Joel Schumacher would only direct two more theatrically released films and neither one performed well at the box office. He reunited with WB Studios for the first and only time since the Batman and Robin fiasco to adapt Andrew Lloyd Weber’s beloved musical The Phantom of the Opera (2004) into a motion picture. After the successes of Moulin Rouge (2001) and Chicago (2002) it seemed that musicals were in especially if they were released during awards season and Warner Bros. wanted in on the action and duplicate those films success. However critics were lukewarm and audiences stayed away from Schumacher’s faithful adaptation of the Broadway musical. It did bolster the careers of Gerard Butler, Emmy Rossum, and Patrick Wilson who would go on to have much bigger successes on the big and small screen. However, today Schumacher’s Phantom is mostly forgotten. His final theatrical film was The Number 23 (2007) which reunited him with Jim Carrey for the first time since their very successful collaboration on Batman Forever.
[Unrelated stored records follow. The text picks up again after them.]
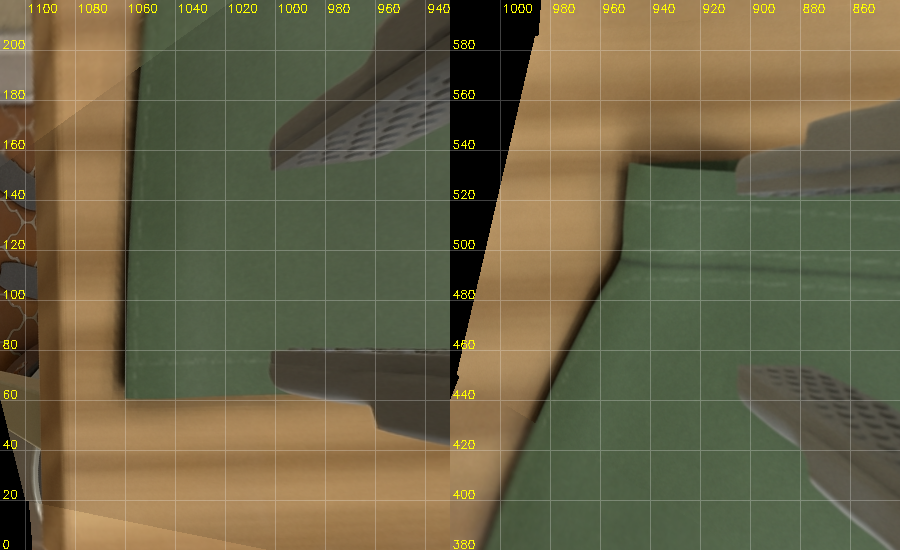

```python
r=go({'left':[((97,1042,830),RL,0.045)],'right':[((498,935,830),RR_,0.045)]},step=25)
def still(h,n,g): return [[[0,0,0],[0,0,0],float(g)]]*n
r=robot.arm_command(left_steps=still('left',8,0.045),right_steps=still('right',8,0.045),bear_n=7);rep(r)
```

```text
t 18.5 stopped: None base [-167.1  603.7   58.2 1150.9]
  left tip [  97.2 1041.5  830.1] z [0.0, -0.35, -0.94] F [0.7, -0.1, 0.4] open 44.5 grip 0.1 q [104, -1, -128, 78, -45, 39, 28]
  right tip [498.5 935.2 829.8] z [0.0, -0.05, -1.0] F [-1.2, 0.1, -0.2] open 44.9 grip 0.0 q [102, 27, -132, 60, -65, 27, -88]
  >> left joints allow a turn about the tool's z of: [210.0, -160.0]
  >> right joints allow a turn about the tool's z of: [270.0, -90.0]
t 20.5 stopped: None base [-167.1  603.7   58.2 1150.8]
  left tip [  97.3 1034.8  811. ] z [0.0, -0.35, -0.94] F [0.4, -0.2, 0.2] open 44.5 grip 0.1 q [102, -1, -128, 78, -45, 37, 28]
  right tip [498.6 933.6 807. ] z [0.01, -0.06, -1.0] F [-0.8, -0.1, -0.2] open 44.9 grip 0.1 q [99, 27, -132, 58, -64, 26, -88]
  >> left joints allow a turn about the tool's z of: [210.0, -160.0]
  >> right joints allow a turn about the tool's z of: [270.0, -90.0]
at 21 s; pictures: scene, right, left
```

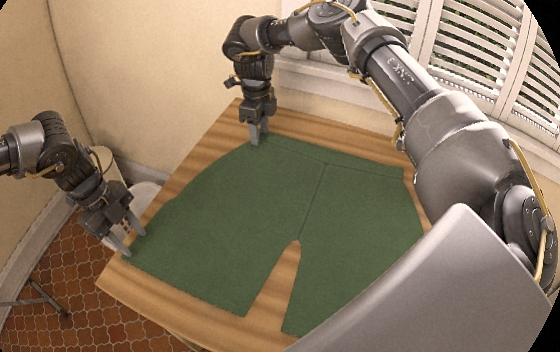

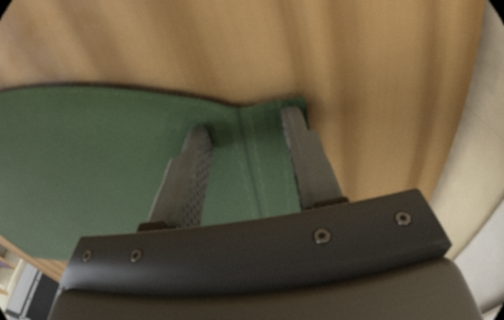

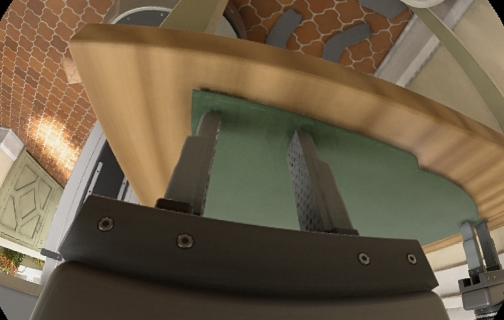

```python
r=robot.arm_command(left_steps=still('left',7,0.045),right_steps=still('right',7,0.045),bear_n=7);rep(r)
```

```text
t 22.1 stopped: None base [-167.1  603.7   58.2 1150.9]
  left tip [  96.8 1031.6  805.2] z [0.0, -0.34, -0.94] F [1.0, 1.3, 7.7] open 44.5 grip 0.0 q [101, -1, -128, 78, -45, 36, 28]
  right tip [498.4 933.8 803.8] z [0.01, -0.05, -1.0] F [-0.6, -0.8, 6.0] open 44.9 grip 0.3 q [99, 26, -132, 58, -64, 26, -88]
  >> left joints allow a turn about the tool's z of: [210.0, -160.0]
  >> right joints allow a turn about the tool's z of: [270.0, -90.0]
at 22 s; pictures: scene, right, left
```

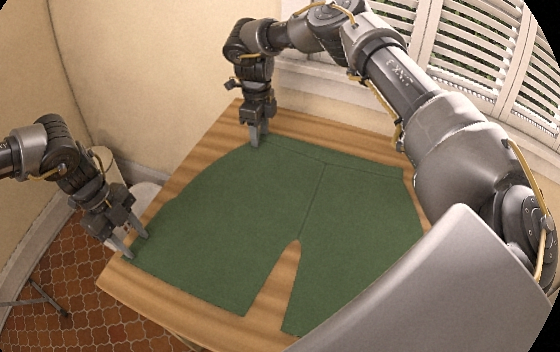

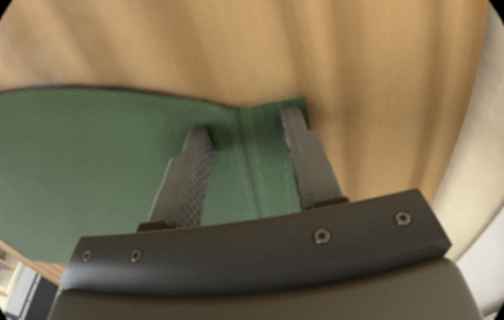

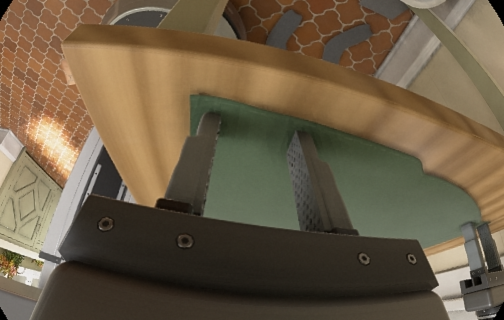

This was an interesting casting against type with Jim Carrey in his first straight thriller about a man who is slowly becoming delusional as he obsesses over a book and a number and how everything seems to add up to that number. It is an interesting curio to see Jim Carrey in this role, the only serious thriller he has starred in to date but the movie itself was nothing special other than his casting as he almost turns into a real life take on The Riddler he played for Schumacher before.
The rest of Joel Schumacher’s filmography went straight to video and he never achieved the giant successes he had in the 80’s and 90’s. In the end Joel Schumacher left an indelible legacy on cinema working hard throughout the latter part of the twentieth century working with some of the biggest stars of their time. Whatever his reputation may have been, he obviously was adept at handling big egos from big stars. Many stories have been told about Kiefer Sutherland, Julia Roberts, and Jim Carrey to be difficult to work with yet somehow Joel Schumacher was able to make it work so well that they were all willing to agree to work with him multiple times. He also had a keen eye for spotting young talent either from up and coming actors that just needed their big role that would make them a star, or taking a complete unknown and giving them their big chance on screen. Sadly, his legacy will always be with the black eye from Batman and Robin, but he made enough other great films that it cancels out his biggest bomb and he is a director who made great films worth remembering. Joel Schumacher was inconsistent as a director but even in his mediocre films they had an excitement and energy and a polished look that made them stand out as having outstanding production values and looked like a lot of tender love and care went into making them.